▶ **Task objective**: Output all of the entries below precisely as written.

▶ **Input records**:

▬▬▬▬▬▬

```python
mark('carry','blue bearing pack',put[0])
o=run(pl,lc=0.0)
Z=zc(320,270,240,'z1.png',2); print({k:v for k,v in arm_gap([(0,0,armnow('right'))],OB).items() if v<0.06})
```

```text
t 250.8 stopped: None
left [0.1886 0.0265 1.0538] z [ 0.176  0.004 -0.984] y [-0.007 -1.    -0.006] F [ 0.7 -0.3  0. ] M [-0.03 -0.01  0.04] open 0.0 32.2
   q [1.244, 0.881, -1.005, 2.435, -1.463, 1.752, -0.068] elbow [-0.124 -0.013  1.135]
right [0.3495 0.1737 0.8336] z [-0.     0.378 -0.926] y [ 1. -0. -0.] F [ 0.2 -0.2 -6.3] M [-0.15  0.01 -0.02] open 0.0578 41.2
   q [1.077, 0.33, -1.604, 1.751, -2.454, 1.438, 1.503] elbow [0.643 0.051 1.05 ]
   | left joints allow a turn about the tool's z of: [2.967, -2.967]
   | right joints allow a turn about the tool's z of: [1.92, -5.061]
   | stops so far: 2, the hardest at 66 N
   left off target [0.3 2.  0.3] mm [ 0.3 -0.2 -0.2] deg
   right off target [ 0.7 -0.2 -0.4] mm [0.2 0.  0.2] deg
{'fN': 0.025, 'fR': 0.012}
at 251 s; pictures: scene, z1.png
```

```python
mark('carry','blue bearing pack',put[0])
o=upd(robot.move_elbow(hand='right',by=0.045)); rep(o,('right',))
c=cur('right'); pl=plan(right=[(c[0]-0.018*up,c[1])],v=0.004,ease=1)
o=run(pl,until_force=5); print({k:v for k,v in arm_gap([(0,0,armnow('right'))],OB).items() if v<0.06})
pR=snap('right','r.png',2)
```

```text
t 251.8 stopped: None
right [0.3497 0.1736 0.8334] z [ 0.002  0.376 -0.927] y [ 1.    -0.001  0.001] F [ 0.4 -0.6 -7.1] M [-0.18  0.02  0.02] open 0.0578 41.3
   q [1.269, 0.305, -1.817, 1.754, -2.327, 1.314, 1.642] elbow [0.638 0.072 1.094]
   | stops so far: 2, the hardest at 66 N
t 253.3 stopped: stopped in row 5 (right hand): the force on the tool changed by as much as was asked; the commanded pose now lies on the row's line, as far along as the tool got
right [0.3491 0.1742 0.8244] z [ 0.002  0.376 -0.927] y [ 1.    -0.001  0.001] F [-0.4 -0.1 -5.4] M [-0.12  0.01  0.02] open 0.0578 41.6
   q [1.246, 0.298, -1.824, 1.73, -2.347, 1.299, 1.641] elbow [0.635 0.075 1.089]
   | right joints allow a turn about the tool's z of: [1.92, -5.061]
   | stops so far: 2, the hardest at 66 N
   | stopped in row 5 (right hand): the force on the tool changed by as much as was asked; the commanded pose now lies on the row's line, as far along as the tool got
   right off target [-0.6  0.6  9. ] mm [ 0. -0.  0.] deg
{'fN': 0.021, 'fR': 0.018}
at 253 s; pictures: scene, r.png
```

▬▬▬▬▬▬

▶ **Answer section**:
```python
mark('carry','blue bearing pack',put[0])
o=run(pl,lc=0.0)
Z=zc(320,270,240,'z1.png',2); print({k:v for k,v in arm_gap([(0,0,armnow('right'))],OB).items() if v<0.06})
```

```text
t 250.8 stopped: None
left [0.1886 0.0265 1.0538] z [ 0.176  0.004 -0.984] y [-0.007 -1.    -0.006] F [ 0.7 -0.3  0. ] M [-0.03 -0.01  0.04] open 0.0 32.2
   q [1.244, 0.881, -1.005, 2.435, -1.463, 1.752, -0.068] elbow [-0.124 -0.013  1.135]
right [0.3495 0.1737 0.8336] z [-0.     0.378 -0.926] y [ 1. -0. -0.] F [ 0.2 -0.2 -6.3] M [-0.15  0.01 -0.02] open 0.0578 41.2
   q [1.077, 0.33, -1.604, 1.751, -2.454, 1.438, 1.503] elbow [0.643 0.051 1.05 ]
   | left joints allow a turn about the tool's z of: [2.967, -2.967]
   | right joints allow a turn about the tool's z of: [1.92, -5.061]
   | stops so far: 2, the hardest at 66 N
   left off target [0.3 2.  0.3] mm [ 0.3 -0.2 -0.2] deg
   right off target [ 0.7 -0.2 -0.4] mm [0.2 0.  0.2] deg
{'fN': 0.025, 'fR': 0.012}
at 251 s; pictures: scene, z1.png
```

```python
mark('carry','blue bearing pack',put[0])
o=upd(robot.move_elbow(hand='right',by=0.045)); rep(o,('right',))
c=cur('right'); pl=plan(right=[(c[0]-0.018*up,c[1])],v=0.004,ease=1)
o=run(pl,until_force=5); print({k:v for k,v in arm_gap([(0,0,armnow('right'))],OB).items() if v<0.06})
pR=snap('right','r.png',2)
```

```text
t 251.8 stopped: None
right [0.3497 0.1736 0.8334] z [ 0.002  0.376 -0.927] y [ 1.    -0.001  0.001] F [ 0.4 -0.6 -7.1] M [-0.18  0.02  0.02] open 0.0578 41.3
   q [1.269, 0.305, -1.817, 1.754, -2.327, 1.314, 1.642] elbow [0.638 0.072 1.094]
   | stops so far: 2, the hardest at 66 N
t 253.3 stopped: stopped in row 5 (right hand): the force on the tool changed by as much as was asked; the commanded pose now lies on the row's line, as far along as the tool got
right [0.3491 0.1742 0.8244] z [ 0.002  0.376 -0.927] y [ 1.    -0.001  0.001] F [-0.4 -0.1 -5.4] M [-0.12  0.01  0.02] open 0.0578 41.6
   q [1.246, 0.298, -1.824, 1.73, -2.347, 1.299, 1.641] elbow [0.635 0.075 1.089]
   | right joints allow a turn about the tool's z of: [1.92, -5.061]
   | stops so far: 2, the hardest at 66 N
   | stopped in row 5 (right hand): the force on the tool changed by as much as was asked; the commanded pose now lies on the row's line, as far along as the tool got
   right off target [-0.6  0.6  9. ] mm [ 0. -0.  0.] deg
{'fN': 0.021, 'fR': 0.018}
at 253 s; pictures: scene, r.png
```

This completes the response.